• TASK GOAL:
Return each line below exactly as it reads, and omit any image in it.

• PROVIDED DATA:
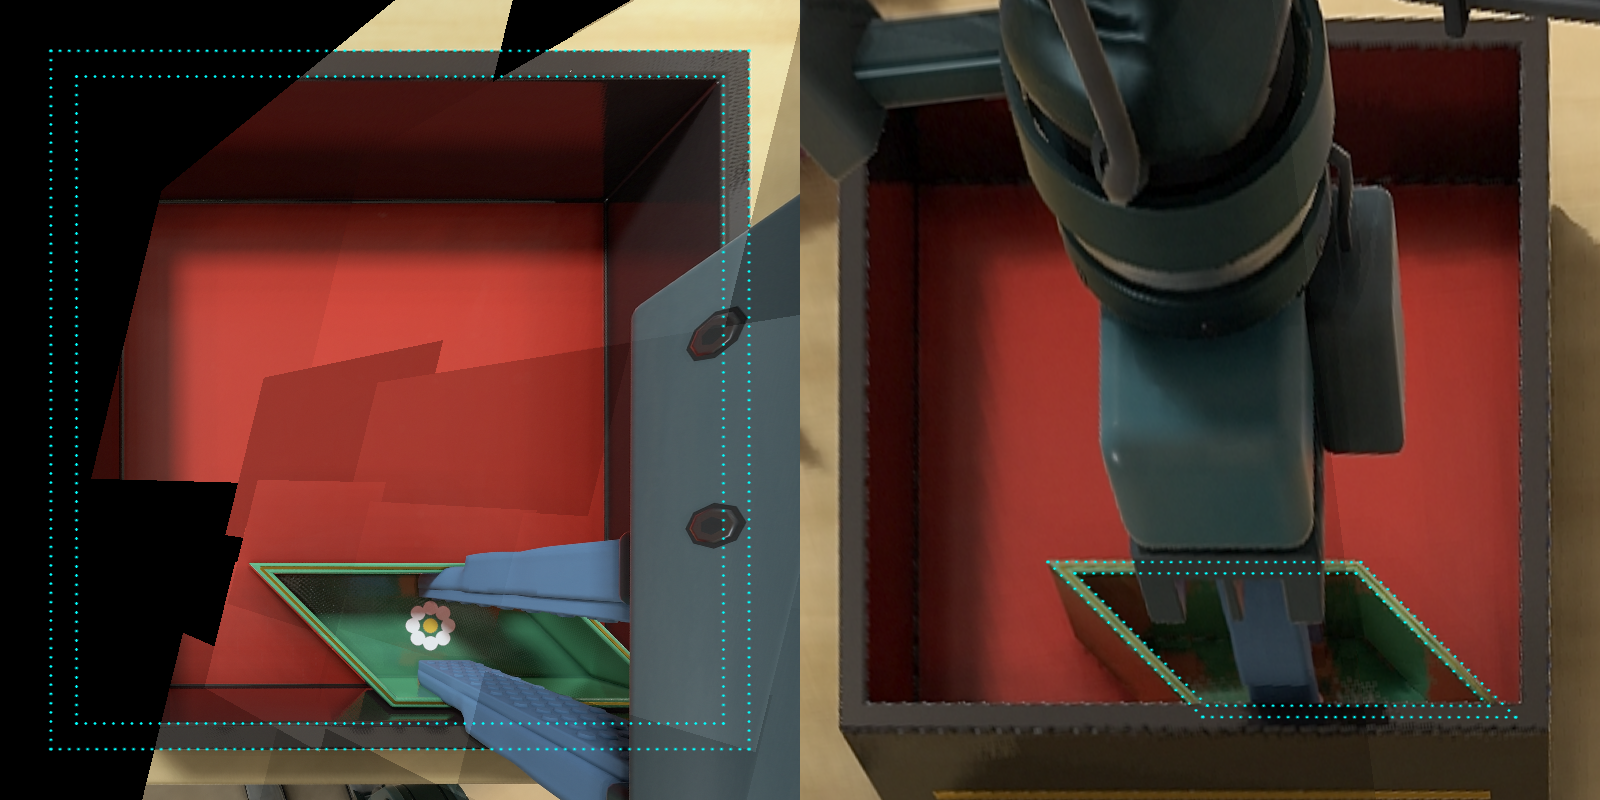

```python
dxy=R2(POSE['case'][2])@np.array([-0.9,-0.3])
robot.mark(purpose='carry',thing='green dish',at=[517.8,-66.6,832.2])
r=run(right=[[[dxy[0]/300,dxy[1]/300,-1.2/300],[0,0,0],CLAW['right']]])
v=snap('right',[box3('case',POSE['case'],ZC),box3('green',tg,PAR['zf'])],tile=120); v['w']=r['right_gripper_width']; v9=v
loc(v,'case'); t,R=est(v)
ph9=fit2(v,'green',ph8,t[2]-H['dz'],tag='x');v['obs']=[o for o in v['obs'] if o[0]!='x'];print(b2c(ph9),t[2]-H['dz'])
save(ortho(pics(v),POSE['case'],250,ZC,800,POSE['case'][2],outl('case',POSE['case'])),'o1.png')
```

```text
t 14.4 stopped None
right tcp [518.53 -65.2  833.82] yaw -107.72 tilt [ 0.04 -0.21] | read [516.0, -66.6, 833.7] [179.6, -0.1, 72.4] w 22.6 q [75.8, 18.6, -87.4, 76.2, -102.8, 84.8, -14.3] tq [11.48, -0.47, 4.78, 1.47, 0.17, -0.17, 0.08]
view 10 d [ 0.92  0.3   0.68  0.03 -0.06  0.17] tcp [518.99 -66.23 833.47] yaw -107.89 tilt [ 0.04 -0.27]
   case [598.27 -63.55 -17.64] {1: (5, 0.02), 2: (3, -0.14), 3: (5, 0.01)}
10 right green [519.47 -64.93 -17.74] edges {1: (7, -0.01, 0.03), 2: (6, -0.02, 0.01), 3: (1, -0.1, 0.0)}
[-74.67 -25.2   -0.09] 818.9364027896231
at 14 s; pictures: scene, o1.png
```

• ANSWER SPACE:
```python
dxy=R2(POSE['case'][2])@np.array([-0.9,-0.3])
robot.mark(purpose='carry',thing='green dish',at=[517.8,-66.6,832.2])
r=run(right=[[[dxy[0]/300,dxy[1]/300,-1.2/300],[0,0,0],CLAW['right']]])
v=snap('right',[box3('case',POSE['case'],ZC),box3('green',tg,PAR['zf'])],tile=120); v['w']=r['right_gripper_width']; v9=v
loc(v,'case'); t,R=est(v)
ph9=fit2(v,'green',ph8,t[2]-H['dz'],tag='x');v['obs']=[o for o in v['obs'] if o[0]!='x'];print(b2c(ph9),t[2]-H['dz'])
save(ortho(pics(v),POSE['case'],250,ZC,800,POSE['case'][2],outl('case',POSE['case'])),'o1.png')
```

```text
t 14.4 stopped None
right tcp [518.53 -65.2  833.82] yaw -107.72 tilt [ 0.04 -0.21] | read [516.0, -66.6, 833.7] [179.6, -0.1, 72.4] w 22.6 q [75.8, 18.6, -87.4, 76.2, -102.8, 84.8, -14.3] tq [11.48, -0.47, 4.78, 1.47, 0.17, -0.17, 0.08]
view 10 d [ 0.92  0.3   0.68  0.03 -0.06  0.17] tcp [518.99 -66.23 833.47] yaw -107.89 tilt [ 0.04 -0.27]
   case [598.27 -63.55 -17.64] {1: (5, 0.02), 2: (3, -0.14), 3: (5, 0.01)}
10 right green [519.47 -64.93 -17.74] edges {1: (7, -0.01, 0.03), 2: (6, -0.02, 0.01), 3: (1, -0.1, 0.0)}
[-74.67 -25.2   -0.09] 818.9364027896231
at 14 s; pictures: scene, o1.png
```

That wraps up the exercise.